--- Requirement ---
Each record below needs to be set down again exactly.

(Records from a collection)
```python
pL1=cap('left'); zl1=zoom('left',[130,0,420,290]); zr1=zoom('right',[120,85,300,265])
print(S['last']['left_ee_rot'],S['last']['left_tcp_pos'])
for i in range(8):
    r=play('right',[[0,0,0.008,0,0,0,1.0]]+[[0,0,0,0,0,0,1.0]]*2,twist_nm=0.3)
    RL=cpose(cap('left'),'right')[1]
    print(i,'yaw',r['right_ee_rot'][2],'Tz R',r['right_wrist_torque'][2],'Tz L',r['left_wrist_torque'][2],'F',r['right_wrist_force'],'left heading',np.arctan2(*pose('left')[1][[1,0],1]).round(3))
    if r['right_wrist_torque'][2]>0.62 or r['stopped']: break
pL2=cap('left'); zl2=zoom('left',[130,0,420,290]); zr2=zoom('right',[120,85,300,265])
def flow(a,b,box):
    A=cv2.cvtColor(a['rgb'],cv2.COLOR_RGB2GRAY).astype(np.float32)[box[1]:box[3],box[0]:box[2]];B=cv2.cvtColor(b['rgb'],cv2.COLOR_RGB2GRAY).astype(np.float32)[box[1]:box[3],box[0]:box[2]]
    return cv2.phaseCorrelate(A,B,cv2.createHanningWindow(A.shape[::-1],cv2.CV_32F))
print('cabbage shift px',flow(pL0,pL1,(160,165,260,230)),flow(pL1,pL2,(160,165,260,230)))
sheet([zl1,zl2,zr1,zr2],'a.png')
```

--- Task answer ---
```python
pL1=cap('left'); zl1=zoom('left',[130,0,420,290]); zr1=zoom('right',[120,85,300,265])
print(S['last']['left_ee_rot'],S['last']['left_tcp_pos'])
for i in range(8):
    r=play('right',[[0,0,0.008,0,0,0,1.0]]+[[0,0,0,0,0,0,1.0]]*2,twist_nm=0.3)
    RL=cpose(cap('left'),'right')[1]
    print(i,'yaw',r['right_ee_rot'][2],'Tz R',r['right_wrist_torque'][2],'Tz L',r['left_wrist_torque'][2],'F',r['right_wrist_force'],'left heading',np.arctan2(*pose('left')[1][[1,0],1]).round(3))
    if r['right_wrist_torque'][2]>0.62 or r['stopped']: break
pL2=cap('left'); zl2=zoom('left',[130,0,420,290]); zr2=zoom('right',[120,85,300,265])
def flow(a,b,box):
    A=cv2.cvtColor(a['rgb'],cv2.COLOR_RGB2GRAY).astype(np.float32)[box[1]:box[3],box[0]:box[2]];B=cv2.cvtColor(b['rgb'],cv2.COLOR_RGB2GRAY).astype(np.float32)[box[1]:box[3],box[0]:box[2]]
    return cv2.phaseCorrelate(A,B,cv2.createHanningWindow(A.shape[::-1],cv2.CV_32F))
print('cabbage shift px',flow(pL0,pL1,(160,165,260,230)),flow(pL1,pL2,(160,165,260,230)))
sheet([zl1,zl2,zr1,zr2],'a.png')
```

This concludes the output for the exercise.